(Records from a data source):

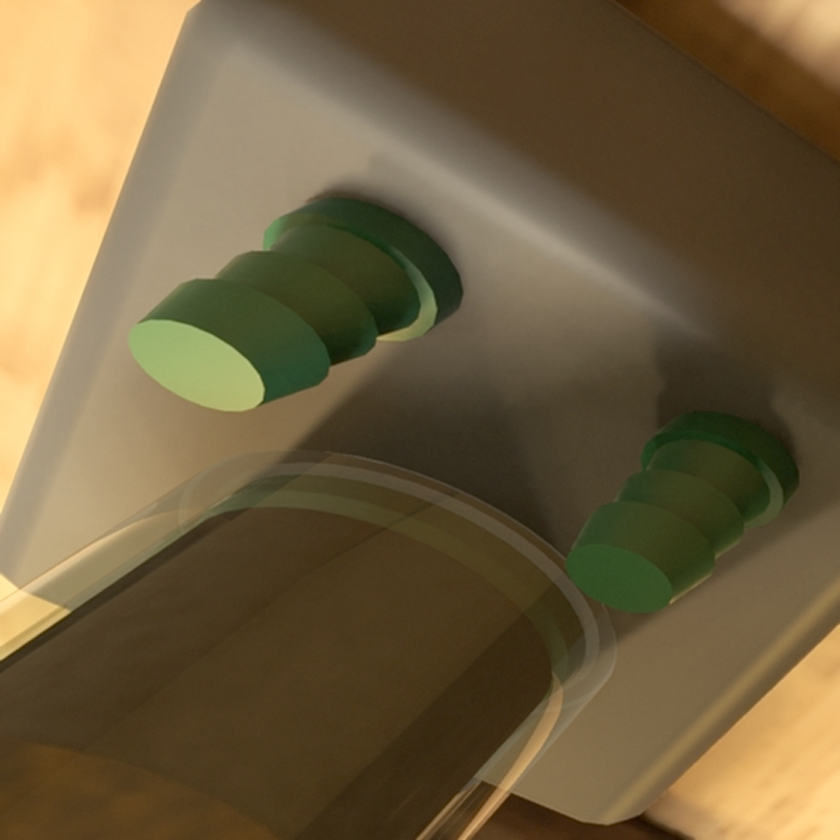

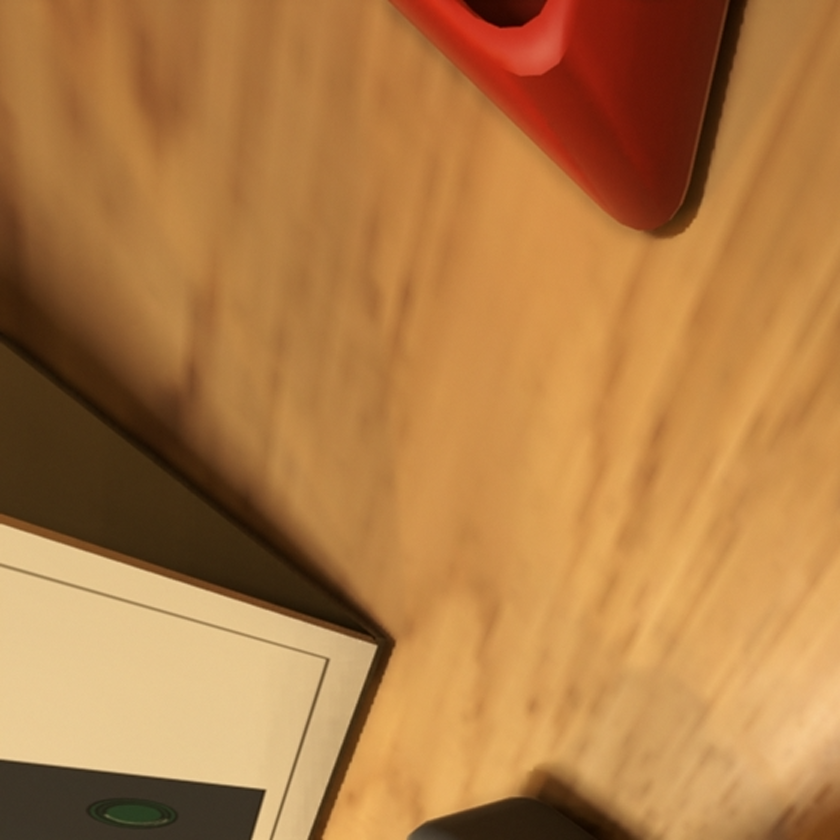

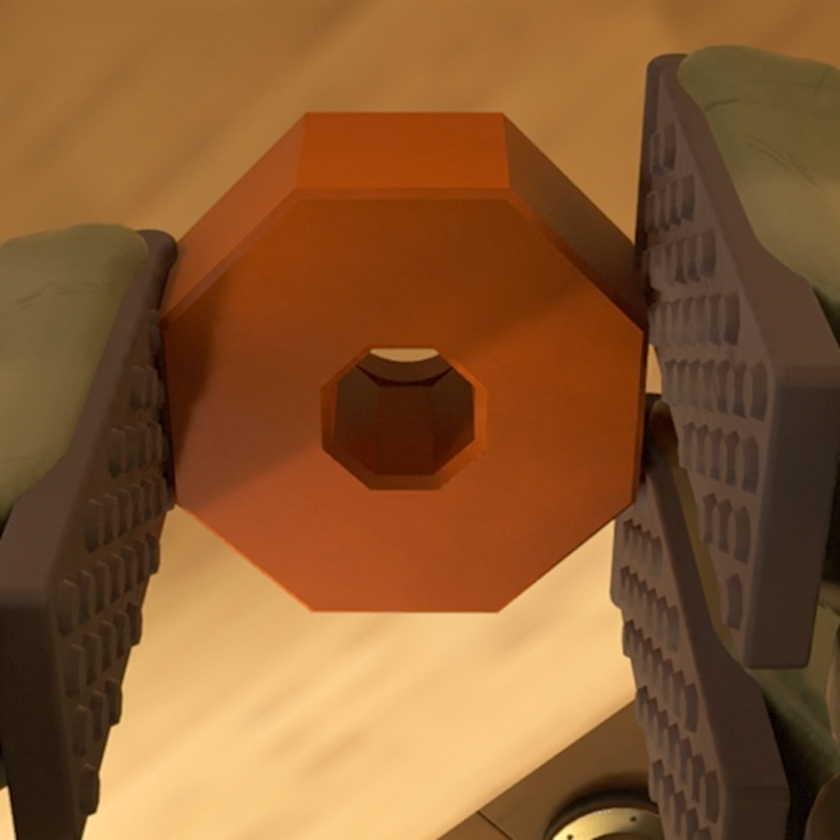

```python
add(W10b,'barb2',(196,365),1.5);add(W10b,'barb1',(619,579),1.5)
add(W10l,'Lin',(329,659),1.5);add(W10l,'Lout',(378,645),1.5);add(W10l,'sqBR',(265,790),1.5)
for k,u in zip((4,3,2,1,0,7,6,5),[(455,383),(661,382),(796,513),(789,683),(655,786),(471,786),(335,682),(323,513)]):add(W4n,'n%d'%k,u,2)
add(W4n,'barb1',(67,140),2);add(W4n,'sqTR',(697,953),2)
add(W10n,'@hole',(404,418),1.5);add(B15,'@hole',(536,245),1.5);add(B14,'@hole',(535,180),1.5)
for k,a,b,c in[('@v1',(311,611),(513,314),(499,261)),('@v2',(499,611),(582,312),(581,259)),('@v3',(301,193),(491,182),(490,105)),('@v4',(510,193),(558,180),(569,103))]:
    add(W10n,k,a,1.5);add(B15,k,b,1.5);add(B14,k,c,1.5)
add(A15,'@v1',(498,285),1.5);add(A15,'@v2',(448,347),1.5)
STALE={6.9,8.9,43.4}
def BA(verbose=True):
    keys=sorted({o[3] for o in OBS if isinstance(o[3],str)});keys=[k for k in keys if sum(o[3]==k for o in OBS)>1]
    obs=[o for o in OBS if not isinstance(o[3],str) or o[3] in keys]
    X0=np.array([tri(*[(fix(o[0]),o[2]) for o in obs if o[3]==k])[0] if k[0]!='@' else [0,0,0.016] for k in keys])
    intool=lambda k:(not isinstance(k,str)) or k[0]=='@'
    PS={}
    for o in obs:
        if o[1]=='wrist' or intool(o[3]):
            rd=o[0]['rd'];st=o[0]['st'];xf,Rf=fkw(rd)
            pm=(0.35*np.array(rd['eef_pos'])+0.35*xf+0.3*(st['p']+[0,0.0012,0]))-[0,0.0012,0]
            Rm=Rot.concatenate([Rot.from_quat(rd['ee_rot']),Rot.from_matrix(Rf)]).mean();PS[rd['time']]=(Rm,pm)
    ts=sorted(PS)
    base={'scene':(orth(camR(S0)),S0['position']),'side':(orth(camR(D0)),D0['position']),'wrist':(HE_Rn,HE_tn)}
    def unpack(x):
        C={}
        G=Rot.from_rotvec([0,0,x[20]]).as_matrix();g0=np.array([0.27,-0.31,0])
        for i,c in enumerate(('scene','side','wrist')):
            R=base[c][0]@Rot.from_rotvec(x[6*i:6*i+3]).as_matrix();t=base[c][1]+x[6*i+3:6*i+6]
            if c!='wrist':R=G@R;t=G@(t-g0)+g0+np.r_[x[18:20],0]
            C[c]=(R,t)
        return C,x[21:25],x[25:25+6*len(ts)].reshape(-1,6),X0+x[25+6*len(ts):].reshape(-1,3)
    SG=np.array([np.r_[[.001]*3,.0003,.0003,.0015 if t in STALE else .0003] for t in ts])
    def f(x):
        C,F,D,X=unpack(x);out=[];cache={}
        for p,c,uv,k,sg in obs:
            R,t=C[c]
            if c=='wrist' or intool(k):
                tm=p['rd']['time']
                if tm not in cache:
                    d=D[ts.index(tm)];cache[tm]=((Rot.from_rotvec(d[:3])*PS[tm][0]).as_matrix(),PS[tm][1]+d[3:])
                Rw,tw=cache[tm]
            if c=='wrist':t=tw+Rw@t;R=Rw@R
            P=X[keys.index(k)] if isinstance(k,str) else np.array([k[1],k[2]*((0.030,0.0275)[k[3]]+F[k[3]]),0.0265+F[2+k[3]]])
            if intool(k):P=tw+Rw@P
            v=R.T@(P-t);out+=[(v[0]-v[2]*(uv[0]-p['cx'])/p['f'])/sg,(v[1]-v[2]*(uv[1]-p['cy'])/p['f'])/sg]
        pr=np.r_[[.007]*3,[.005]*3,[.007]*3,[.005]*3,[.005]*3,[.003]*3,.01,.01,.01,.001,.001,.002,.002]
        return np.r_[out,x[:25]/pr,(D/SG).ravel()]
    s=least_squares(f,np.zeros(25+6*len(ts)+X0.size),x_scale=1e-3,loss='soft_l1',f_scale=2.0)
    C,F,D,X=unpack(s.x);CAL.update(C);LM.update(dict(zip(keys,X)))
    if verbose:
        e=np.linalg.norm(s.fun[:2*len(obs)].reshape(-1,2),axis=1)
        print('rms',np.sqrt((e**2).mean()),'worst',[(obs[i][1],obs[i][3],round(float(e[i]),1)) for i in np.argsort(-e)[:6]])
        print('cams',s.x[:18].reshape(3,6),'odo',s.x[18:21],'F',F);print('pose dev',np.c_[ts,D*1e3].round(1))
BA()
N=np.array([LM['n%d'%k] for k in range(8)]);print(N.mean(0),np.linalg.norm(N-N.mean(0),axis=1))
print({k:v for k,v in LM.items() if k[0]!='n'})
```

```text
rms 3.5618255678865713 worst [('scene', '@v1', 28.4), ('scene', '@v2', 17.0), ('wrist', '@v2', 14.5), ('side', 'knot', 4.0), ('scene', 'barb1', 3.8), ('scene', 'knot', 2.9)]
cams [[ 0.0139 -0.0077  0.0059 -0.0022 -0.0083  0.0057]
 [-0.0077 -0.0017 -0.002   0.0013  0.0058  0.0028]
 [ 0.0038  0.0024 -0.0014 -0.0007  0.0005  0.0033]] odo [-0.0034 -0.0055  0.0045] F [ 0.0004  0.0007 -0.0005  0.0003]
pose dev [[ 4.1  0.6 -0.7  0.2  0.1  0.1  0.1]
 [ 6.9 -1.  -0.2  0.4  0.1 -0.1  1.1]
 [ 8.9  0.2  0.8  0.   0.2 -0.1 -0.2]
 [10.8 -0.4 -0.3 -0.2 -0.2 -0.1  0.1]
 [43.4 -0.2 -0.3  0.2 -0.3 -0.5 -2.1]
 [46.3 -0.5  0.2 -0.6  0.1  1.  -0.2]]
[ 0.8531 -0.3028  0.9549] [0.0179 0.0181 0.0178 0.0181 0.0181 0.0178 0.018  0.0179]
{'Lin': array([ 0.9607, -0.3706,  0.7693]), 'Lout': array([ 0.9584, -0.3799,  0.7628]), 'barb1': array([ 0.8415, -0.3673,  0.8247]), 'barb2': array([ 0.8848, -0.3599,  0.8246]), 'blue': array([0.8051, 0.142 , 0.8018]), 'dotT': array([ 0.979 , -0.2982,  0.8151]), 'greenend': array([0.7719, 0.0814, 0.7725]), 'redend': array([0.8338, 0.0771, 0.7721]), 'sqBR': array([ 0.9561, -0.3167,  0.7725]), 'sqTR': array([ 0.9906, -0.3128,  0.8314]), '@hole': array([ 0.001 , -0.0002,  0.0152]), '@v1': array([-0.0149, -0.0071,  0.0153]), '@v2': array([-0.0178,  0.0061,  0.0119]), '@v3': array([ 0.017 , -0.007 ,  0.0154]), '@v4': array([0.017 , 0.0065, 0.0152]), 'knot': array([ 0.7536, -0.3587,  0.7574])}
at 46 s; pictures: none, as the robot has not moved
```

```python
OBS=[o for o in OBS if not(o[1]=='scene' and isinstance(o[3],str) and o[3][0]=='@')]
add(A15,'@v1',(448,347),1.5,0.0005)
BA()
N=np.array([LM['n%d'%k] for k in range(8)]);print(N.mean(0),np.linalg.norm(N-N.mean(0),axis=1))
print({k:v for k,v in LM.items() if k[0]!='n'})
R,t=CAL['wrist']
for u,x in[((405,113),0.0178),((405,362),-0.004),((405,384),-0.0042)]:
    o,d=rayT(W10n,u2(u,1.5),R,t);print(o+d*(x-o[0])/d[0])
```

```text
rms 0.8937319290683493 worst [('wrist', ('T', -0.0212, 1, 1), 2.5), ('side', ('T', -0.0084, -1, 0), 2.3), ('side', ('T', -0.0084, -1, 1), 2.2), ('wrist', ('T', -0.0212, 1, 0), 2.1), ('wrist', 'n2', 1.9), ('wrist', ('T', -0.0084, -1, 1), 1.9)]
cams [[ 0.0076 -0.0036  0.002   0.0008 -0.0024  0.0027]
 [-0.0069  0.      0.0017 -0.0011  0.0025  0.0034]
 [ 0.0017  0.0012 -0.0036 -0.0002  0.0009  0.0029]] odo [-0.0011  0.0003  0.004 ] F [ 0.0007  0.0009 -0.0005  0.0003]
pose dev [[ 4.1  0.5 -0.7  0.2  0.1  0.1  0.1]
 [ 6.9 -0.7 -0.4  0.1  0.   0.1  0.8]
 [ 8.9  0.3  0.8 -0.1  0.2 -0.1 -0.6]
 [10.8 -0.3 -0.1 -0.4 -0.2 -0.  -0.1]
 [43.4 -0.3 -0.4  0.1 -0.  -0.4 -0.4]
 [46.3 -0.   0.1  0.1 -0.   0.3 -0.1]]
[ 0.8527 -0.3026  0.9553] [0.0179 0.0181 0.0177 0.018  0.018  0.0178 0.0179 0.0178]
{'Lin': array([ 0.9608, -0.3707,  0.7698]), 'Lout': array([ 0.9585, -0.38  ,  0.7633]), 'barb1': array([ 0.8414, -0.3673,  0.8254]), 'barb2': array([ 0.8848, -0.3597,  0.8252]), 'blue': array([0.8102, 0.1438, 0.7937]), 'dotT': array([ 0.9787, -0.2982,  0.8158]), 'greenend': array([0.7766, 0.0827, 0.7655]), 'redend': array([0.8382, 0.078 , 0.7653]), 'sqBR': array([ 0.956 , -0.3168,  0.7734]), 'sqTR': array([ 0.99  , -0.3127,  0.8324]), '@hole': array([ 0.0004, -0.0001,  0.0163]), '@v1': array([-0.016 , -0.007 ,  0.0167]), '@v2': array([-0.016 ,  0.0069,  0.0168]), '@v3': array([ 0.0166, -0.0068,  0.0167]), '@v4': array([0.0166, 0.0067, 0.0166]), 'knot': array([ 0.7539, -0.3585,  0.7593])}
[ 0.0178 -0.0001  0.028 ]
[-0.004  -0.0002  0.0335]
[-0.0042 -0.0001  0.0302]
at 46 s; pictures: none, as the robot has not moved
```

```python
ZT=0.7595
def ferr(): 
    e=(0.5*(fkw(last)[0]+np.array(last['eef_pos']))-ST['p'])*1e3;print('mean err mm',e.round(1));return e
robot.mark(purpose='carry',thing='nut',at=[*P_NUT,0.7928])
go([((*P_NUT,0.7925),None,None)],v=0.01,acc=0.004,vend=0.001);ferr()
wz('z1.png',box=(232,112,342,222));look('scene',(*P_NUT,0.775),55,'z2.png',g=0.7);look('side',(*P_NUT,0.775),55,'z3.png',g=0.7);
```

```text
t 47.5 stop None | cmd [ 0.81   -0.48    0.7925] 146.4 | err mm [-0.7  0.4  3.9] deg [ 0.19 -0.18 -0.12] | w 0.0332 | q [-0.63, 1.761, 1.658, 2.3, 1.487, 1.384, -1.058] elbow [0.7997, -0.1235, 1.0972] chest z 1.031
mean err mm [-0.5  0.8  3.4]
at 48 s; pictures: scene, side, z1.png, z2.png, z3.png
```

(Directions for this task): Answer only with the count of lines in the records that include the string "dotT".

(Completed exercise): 2